Dua minggu berlalu. Aku belum melanjutkan cerita itu. Sebenarnya sudah kucoba minggu sebelumnya, namun rasanya banyak hal yang tidak aku ketahui dari dunia pemulung. Aku cari bahan lewat internet, majalah, jurnal, koran, blog, dan lain-lain. Tidak kutemukan gambaran utuh tentang mereka. Tapi bisa juga karena ku tidak teliti saat browsing. Ahirnya satu minggu sebelum pengumpulan, aku mendapatkan ide baru. Kutulis draft ceritaku dalam waktu semalam, sampai sedikit begadang. Keesokan harinya aku harus pergi memeriksakan grammatical error dari tulisanku. Memang ahirnya selesai tepat waktu, tapi pasti kurang perhatian. Untunglah ada waktu satu bulan lagi untuk merevisi draft cerita kami setelah dipresentasikan di depan kelas. Aku berjanji tak akan lagi menunda-nunda, harus memaksa otak tumpulku untuk berfikir mengedit, mengedit, dan mengedit. Apalagi saat tak sengaja mataku membaca deretan mimpi yang tertulis rapi di atas secarik kertas yang menempel di meja belajar, "Penulis Novel Religi Best Seller". O really? Segera kuambil cerita pendekku dalam Bahasa Inggris itu. Kuamati dengan cermat. Kuutak atik ide-ide yang kacau, kuperbaiki alurnya, kubuat tambahan yang menguatkan karakter masing-masing nama dalam cerita itu. Kubaca ulang catatanku selama di kelas. Oh, ternyata menulis itu menyenangkan.

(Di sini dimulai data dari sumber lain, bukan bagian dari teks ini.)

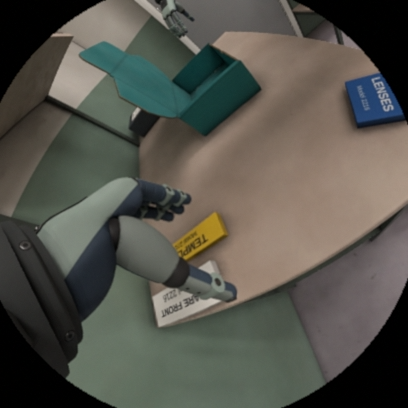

Aku jadi teringat dulu aku pernah ingin menjadi wartawan. Itu cita-citaku sewaktu SMP. Sampai-sampai aku menulis banyak berita yang aku ciptakan sendiri dengan gaya wartawan profesional, dan tentu saja hasilnya aneh. Lalu saat SMA aku terpilih sebagai wartawan sekolah oleh sebuah harian pagi lokal. Saat itu semangat menulisku kambuh. Aku tak bisa berhenti menulis dan membaca. Aku menulis belasan cerita pendek, berita karanganku sendiri, artikel tentang orang-orang terkenal. Aku juga selalu meluangkan 10 menit dari waktu belajar malamku untuk menulis diary yang sepertinya masih kusimpan rapi sampai sekarang. Sejak menjadi wartawan sekolah, beberapa berita lokal, artikel, dan cerpenku pernah dimuat. Inilah Golden Agesku.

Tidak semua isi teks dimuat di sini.